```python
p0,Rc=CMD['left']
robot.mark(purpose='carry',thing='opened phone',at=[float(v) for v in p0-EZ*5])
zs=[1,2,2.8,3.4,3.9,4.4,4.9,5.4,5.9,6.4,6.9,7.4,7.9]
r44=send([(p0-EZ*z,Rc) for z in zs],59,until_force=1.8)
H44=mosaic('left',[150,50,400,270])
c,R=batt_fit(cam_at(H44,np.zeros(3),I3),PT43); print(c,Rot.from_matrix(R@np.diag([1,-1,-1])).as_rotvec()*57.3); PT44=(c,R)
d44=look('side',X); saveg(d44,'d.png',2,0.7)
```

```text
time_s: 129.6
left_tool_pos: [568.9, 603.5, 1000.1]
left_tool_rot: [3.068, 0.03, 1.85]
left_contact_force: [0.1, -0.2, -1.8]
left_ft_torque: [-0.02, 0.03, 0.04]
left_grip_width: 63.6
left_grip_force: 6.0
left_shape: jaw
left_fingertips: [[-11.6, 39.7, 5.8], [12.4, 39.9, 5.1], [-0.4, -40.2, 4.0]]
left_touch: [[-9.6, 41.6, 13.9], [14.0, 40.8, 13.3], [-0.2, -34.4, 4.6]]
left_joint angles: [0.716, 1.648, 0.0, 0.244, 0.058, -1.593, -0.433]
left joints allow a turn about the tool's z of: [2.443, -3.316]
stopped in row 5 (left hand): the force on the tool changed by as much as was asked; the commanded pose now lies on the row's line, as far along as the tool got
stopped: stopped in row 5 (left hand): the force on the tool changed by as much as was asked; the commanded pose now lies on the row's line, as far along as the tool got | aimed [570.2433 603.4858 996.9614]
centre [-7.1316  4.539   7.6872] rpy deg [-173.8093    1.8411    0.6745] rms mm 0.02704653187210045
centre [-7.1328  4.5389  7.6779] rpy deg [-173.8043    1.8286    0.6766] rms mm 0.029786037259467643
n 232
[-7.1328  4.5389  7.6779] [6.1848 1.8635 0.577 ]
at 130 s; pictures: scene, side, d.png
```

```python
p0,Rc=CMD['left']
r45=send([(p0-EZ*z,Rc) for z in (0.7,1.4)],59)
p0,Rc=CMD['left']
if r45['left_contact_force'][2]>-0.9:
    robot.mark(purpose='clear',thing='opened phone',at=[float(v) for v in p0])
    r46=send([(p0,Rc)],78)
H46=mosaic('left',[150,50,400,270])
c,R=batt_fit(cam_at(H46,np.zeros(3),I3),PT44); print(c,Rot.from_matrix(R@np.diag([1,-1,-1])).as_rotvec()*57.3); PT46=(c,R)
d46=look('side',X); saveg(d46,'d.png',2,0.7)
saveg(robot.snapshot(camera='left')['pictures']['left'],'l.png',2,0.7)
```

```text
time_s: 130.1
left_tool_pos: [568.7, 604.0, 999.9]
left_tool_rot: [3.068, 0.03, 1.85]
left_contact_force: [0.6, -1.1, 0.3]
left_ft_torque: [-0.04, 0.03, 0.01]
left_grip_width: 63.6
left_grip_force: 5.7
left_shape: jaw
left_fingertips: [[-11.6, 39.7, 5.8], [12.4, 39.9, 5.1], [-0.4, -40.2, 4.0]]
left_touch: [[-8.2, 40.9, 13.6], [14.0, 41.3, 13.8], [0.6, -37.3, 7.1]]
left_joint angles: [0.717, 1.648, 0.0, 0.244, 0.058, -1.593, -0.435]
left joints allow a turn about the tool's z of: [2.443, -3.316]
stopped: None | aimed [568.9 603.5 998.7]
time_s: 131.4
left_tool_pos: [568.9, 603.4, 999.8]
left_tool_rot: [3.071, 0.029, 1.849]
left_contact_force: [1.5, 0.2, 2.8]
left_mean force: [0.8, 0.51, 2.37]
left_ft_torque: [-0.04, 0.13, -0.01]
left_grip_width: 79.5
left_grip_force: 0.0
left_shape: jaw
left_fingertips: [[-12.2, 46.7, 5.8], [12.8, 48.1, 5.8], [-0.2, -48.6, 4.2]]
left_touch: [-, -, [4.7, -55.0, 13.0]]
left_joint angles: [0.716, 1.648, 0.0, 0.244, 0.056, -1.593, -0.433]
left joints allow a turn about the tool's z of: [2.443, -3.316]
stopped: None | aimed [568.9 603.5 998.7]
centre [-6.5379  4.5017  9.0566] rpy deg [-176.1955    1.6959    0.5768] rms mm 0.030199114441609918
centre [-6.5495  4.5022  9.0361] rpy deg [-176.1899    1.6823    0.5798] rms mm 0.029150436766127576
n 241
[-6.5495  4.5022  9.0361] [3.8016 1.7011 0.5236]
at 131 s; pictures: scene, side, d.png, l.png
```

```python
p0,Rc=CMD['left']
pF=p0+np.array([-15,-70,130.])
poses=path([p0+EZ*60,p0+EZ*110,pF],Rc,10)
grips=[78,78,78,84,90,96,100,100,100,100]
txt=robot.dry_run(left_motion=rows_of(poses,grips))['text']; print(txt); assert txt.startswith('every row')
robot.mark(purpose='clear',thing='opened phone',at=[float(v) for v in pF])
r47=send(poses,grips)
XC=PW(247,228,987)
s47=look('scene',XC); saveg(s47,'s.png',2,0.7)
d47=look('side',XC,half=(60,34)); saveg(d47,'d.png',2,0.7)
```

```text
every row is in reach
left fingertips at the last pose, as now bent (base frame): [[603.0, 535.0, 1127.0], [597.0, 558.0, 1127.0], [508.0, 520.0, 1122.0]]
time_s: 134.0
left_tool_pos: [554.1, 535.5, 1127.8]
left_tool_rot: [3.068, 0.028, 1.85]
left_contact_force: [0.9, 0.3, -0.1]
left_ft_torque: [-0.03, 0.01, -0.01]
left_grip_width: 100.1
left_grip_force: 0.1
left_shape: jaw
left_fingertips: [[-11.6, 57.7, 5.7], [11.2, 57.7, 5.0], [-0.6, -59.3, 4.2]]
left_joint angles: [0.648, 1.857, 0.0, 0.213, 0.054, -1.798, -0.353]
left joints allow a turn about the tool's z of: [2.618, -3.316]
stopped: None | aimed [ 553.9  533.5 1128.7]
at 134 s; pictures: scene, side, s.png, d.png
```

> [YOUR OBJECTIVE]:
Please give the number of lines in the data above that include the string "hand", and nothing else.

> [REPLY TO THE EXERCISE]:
2